Published on the 19th September, 2022 by:

  1. Gayatri Kathayat Associate Professor of Global Environmental Change, Xi’an Jiaotong University
  2. Ashish Sinha Professor of Earth and Climate Sciences, California State University, Dominguez Hills

In a remote cave in northeast India, rainwater has slowly dripped from the ceiling in the same spots for over 1,000 years. With each drop, minerals in the water accumulate on the floor below, slowly growing into calcium carbonate towers known as stalagmites.

These stalagmites are more than geological wonders – like tree rings, their layers record the region’s rainfall history. They also carry a warning about the potential for catastrophic multiyear droughts in the future. 

By analyzing the geochemistry of these stalagmites in a new study published Sept. 19, 2022, in the Proceedings of the National Academy of Sciences, we were able to create the most precise chronology yet of the summer Indian monsoon over the past millennium. It documents how the Indian subcontinent frequently experienced long, severe droughts unlike any observed in the last 150 years of reliable monsoon rainfall measurements. 
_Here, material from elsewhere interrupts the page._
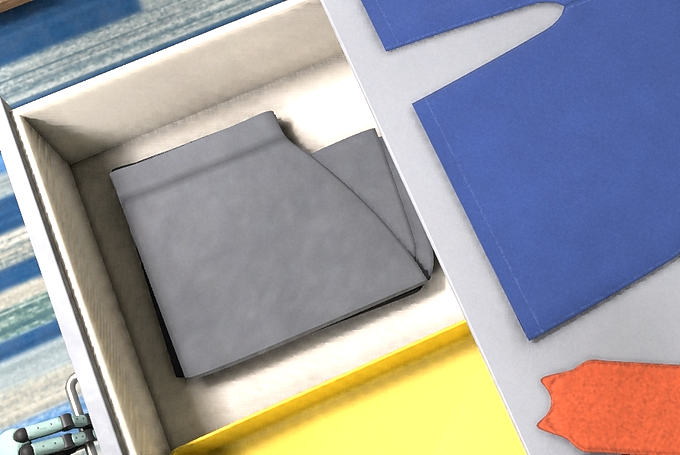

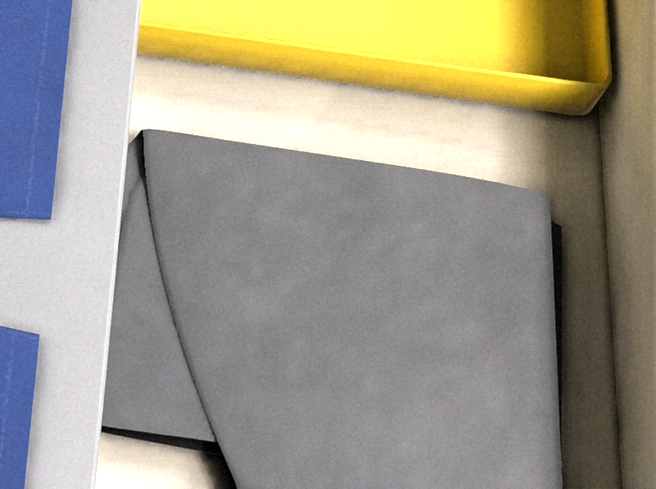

The drought periods we detected are in striking synchrony with historical accounts of droughts, faminesmass mortality events and geopolitical changes in the region.

They show how the decline of the Mughal Empire and India’s textile industries in the 1780s and 1790s coincided with the most severe 30-year period of drought over the millennium. The depth and duration of the drought would have caused widespread crop failures and the level of famine discussed in written documentsat the time. 

Another long drought encompasses the 1630-1632 Deccan famine, one of the most devastating droughts in India’s history. Millions of people died as crops failed. Around the same time, the elaborate Mughal capital of Fatehpur Sikri was abandoned and the Guge Kingdom collapsed in western Tibet.

Buland Darwaza (Door of Victory) at Fatehpur Sikri, India.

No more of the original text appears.